Но опять я возмутилась наглой ложью, и, хотя Семенов жестом показал мне на губы, чтобы я молчала, у меня опять прорвалось:
— Как же вам не стыдно, Сергей Николаевич?
Возмущенная, я не находила других слов.
— Но вы же сами все подтвердили, Ольга Всеволодовна, — пробормотал Епишкин.
Стало ясно, его убедили дать заведомо ложные показания, прибегали, наверное, к беспардонной провокации — утверждали, что все равно я уже призналась во всех этих несовершенных и незадуманных преступлениях.
— Расскажите, как вы слушали антисоветские передачи у приятеля Ивинской Николая Степановича Румянцева, — продолжал свое следователь Епишкина, развязный и наглый молодой человек с прыщавым лицом.
Но тут, похоже, Сергей Николаевич понял, что я на допросе ничего не измышляла на его счет. И он начал мяться, путаться («Да все это, наверное, не так» и т. д.).
— Так что же, вы нам лгали? — набросился на него следователь.

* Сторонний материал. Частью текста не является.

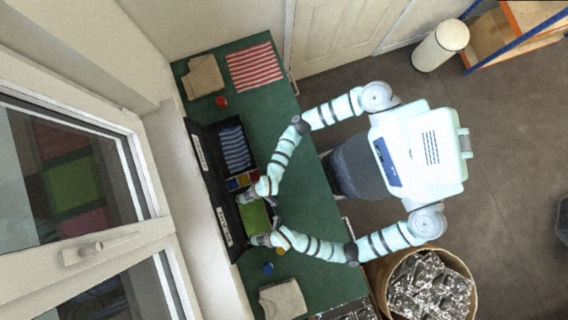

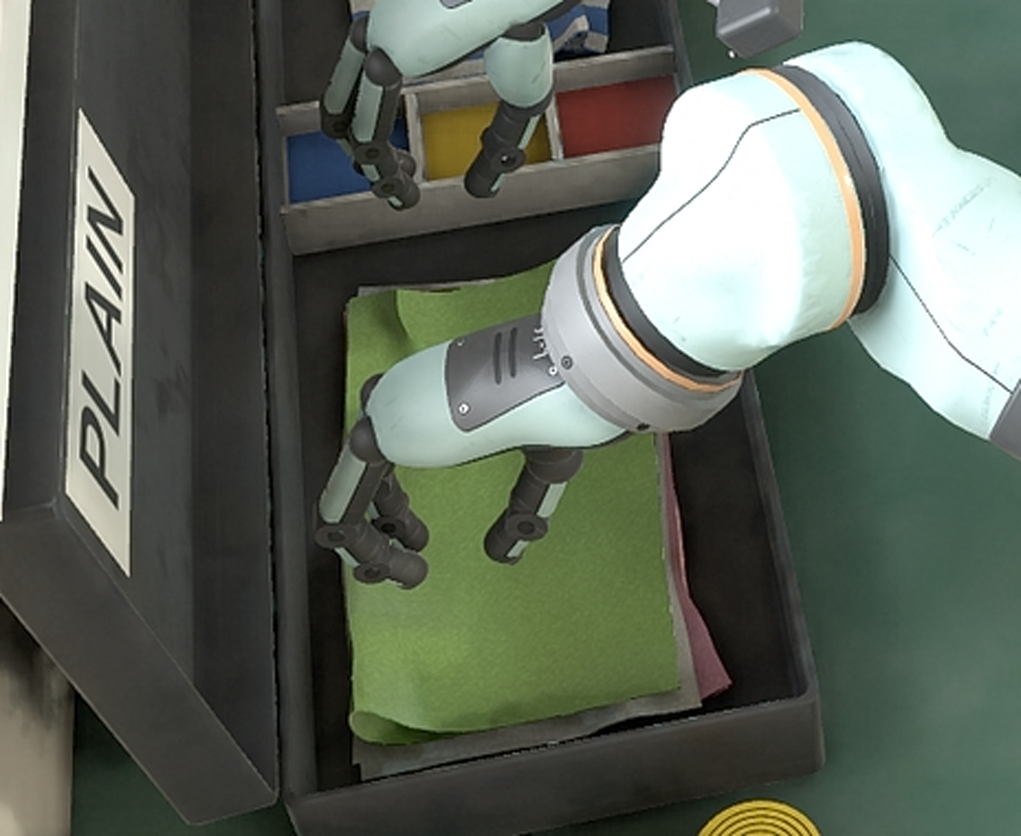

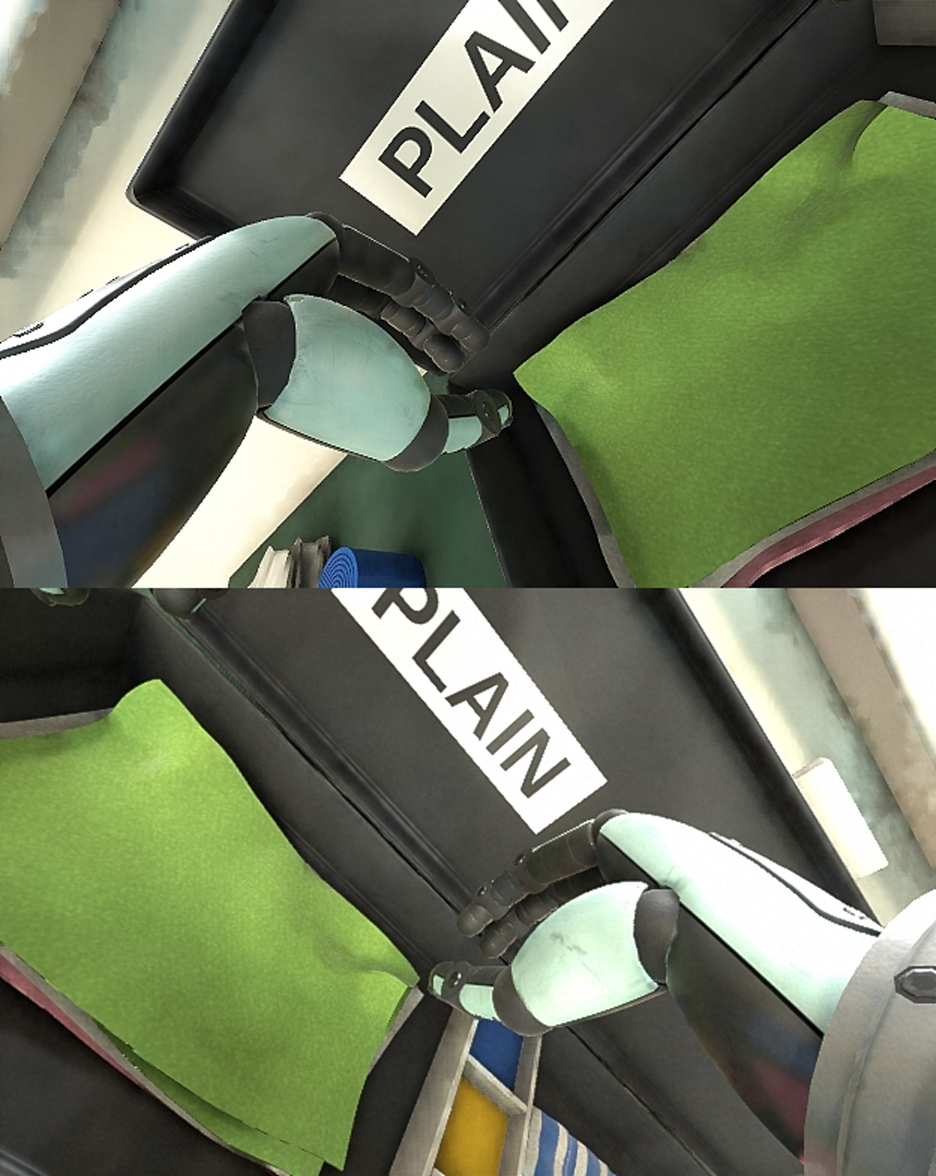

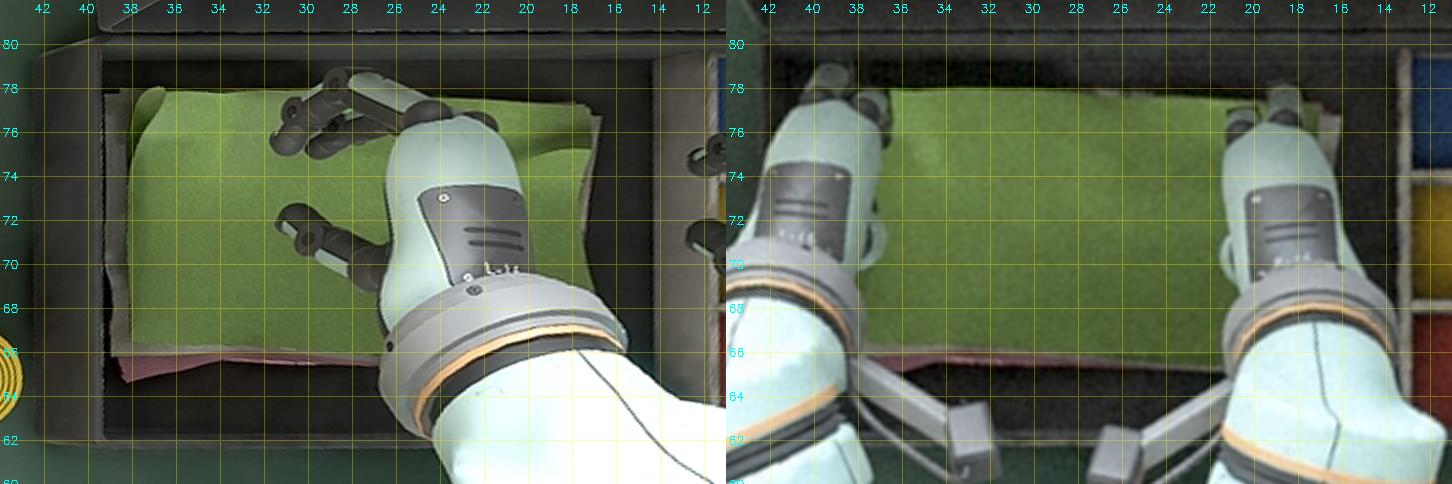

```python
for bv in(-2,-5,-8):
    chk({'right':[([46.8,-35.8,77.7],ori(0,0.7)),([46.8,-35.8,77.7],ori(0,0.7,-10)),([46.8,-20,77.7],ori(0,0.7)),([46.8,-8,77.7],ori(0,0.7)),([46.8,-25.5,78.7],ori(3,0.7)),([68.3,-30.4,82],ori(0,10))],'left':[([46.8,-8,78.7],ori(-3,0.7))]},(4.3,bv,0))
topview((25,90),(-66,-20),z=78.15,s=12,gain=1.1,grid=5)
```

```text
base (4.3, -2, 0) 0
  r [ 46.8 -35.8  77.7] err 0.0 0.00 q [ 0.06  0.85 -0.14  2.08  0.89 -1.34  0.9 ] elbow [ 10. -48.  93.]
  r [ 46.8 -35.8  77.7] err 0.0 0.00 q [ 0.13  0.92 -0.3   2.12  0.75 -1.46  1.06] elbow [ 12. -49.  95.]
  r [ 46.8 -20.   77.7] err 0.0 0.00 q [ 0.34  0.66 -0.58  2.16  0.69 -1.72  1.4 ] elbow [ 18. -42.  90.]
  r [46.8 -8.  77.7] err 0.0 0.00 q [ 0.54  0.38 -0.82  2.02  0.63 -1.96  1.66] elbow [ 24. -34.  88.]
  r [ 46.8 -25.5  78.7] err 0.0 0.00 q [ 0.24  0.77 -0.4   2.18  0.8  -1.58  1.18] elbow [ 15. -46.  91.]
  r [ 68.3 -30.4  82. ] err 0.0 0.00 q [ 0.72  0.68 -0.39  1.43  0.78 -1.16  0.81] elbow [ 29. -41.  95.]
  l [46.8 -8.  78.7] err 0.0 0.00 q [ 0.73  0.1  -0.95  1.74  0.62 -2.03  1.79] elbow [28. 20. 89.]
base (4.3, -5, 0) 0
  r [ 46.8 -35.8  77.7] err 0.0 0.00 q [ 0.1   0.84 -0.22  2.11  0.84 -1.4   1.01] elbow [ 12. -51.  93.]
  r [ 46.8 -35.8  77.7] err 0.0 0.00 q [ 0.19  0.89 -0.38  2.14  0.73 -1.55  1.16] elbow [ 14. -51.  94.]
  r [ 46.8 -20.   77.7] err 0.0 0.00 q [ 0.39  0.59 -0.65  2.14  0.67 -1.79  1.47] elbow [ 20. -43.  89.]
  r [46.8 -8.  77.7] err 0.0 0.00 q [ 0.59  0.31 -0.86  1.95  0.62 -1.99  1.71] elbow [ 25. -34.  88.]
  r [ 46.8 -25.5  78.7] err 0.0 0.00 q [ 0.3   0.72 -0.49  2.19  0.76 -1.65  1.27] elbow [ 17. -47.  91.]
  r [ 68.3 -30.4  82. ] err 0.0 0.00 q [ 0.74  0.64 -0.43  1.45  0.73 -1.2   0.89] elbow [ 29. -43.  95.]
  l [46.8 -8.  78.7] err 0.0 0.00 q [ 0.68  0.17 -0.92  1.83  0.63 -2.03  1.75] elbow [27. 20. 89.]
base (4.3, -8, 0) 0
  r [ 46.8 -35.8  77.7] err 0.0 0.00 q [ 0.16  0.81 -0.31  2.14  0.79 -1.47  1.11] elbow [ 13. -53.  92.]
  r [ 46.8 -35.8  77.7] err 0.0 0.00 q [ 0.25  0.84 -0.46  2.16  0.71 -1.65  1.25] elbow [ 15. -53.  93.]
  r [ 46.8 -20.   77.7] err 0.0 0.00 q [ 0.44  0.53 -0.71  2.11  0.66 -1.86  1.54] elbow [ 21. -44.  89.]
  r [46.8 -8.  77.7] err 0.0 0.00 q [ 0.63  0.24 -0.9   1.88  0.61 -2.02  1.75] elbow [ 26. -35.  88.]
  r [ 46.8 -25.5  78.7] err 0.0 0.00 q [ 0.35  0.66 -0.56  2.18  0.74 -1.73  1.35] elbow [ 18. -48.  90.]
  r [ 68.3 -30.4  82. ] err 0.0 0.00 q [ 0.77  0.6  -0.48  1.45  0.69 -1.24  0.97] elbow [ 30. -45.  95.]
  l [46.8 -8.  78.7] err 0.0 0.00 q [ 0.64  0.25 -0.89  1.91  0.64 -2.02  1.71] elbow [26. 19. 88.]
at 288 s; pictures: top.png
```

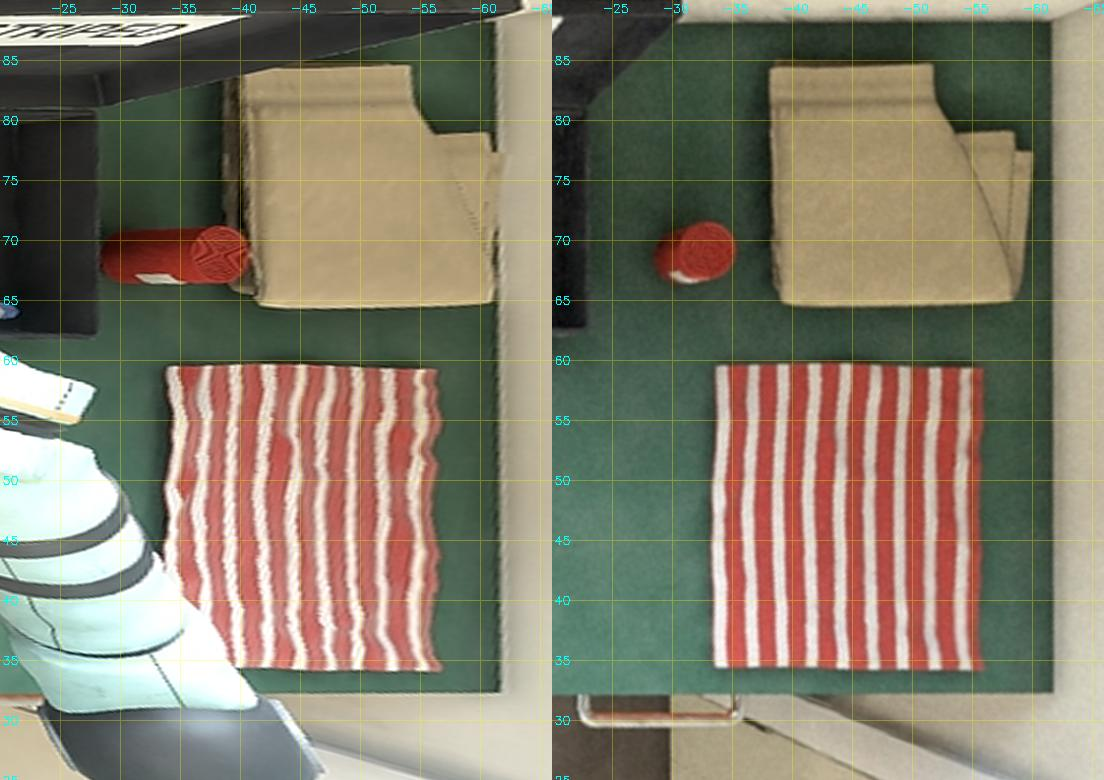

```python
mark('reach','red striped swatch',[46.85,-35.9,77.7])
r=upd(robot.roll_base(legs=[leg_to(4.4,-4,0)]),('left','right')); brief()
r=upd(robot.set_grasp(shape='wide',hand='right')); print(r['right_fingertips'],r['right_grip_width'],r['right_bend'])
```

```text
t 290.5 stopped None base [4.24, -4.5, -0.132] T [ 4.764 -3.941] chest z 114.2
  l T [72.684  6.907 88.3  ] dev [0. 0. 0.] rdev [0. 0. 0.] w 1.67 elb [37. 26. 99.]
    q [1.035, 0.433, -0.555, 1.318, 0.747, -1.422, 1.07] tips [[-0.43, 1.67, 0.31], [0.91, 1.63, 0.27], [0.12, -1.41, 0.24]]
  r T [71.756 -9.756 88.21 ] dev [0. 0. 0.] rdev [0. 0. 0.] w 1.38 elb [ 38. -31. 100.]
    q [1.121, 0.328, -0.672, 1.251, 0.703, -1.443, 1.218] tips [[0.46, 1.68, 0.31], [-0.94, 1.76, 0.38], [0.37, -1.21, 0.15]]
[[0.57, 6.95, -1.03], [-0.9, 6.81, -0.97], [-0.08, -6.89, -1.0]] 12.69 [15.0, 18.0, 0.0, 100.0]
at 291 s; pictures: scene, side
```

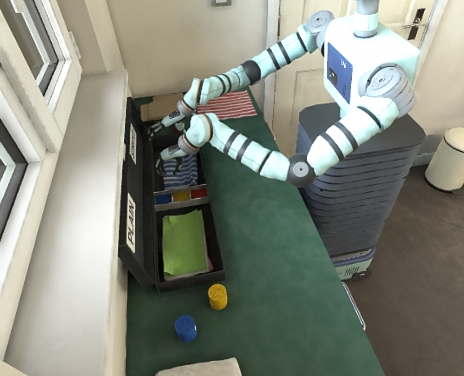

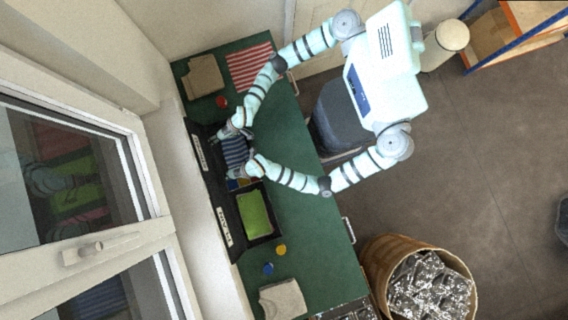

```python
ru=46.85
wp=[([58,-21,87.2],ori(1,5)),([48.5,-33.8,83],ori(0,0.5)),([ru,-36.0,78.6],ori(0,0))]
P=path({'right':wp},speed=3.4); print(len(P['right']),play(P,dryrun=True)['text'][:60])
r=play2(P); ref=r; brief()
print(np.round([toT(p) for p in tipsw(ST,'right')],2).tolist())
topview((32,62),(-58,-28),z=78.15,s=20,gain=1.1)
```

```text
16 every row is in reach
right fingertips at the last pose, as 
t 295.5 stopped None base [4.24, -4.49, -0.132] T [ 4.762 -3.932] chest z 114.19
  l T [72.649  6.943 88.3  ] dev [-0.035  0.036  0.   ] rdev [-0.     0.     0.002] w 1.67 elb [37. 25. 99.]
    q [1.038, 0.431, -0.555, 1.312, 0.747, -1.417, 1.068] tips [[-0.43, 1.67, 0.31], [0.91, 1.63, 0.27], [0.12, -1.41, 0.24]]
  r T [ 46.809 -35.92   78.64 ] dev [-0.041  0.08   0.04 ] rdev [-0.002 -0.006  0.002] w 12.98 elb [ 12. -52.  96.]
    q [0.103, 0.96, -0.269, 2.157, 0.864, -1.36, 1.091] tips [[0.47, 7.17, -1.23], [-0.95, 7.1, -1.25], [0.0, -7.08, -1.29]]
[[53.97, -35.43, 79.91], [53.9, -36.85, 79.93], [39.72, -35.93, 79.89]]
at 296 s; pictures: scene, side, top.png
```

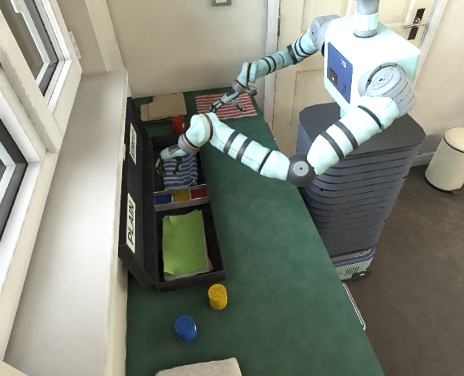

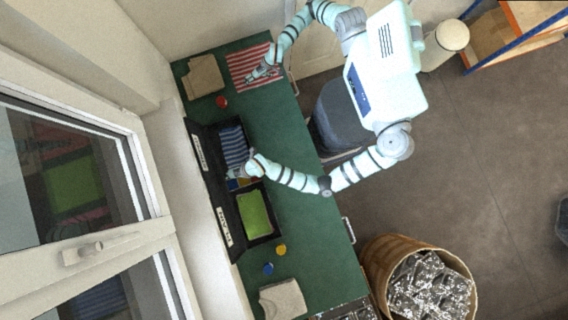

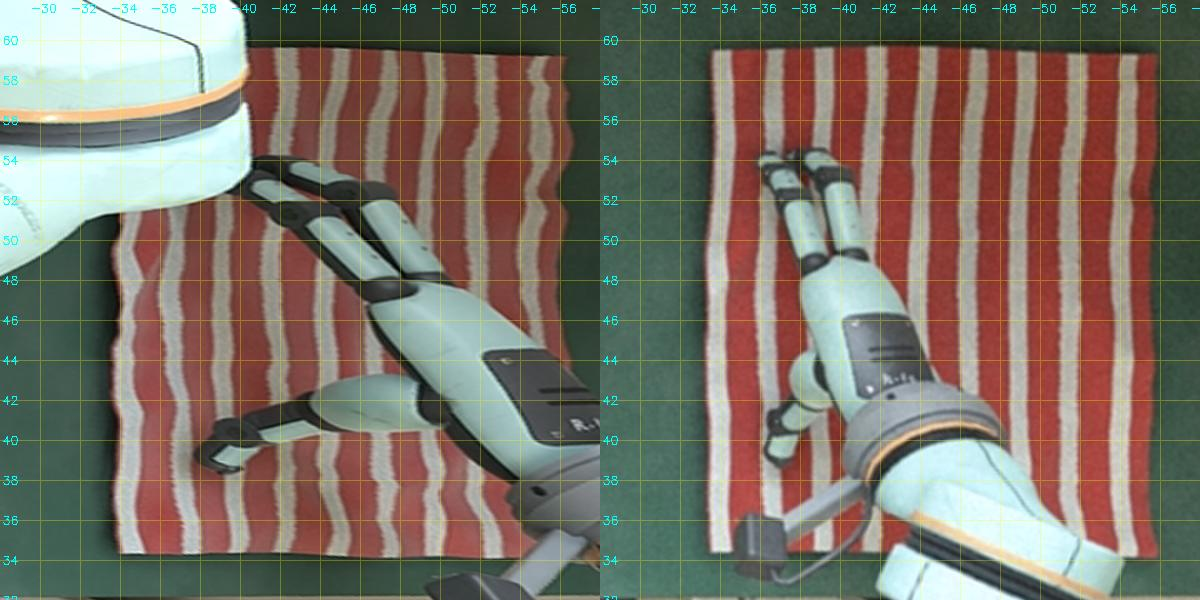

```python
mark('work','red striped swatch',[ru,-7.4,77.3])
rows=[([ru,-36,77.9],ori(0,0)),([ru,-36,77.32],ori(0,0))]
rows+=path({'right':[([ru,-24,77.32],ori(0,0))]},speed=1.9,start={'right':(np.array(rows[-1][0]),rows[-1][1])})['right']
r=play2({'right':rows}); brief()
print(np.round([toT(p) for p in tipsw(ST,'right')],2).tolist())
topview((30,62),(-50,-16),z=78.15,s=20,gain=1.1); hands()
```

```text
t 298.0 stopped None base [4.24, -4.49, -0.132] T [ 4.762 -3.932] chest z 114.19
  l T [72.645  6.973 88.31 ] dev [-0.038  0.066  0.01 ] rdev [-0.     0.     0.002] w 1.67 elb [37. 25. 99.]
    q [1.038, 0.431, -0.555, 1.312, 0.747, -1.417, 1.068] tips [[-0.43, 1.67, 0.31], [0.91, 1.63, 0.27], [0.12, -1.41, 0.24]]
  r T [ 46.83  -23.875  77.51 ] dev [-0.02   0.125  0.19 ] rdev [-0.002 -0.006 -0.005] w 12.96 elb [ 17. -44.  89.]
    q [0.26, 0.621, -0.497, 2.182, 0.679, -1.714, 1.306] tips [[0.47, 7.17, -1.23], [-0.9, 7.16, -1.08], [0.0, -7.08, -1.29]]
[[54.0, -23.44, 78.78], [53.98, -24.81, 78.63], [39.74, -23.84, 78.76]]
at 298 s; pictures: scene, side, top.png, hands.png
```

А тот все хныкал, увиливал, от его когда-то самоуверенного спокойствия не осталось и следа.
Здесь я еще добавила, что Никифоров-Епишкин видел в лицо Пастернака всего два-три раза, и то на публичных вечерах, куда я ему помогала пройти.
Когда Епишкин со своим следователем удалились, Семенов самодовольно сказал:
— Вот видите, не все такие, как ваш следователь. Поедем-ка домой. В гостях хорошо, а дома лучше…
Снова коридоры, снова «воронок»… Едва я добралась до «родной» камеры, как была разодрана чудовищной болью: начался выкидыш. Ожидание свидания с Борей, кошмарные минуты (или часы?) на известковом полу морга, дурацкая очная ставка — все это было нервным потрясением, и оно не прошло даром.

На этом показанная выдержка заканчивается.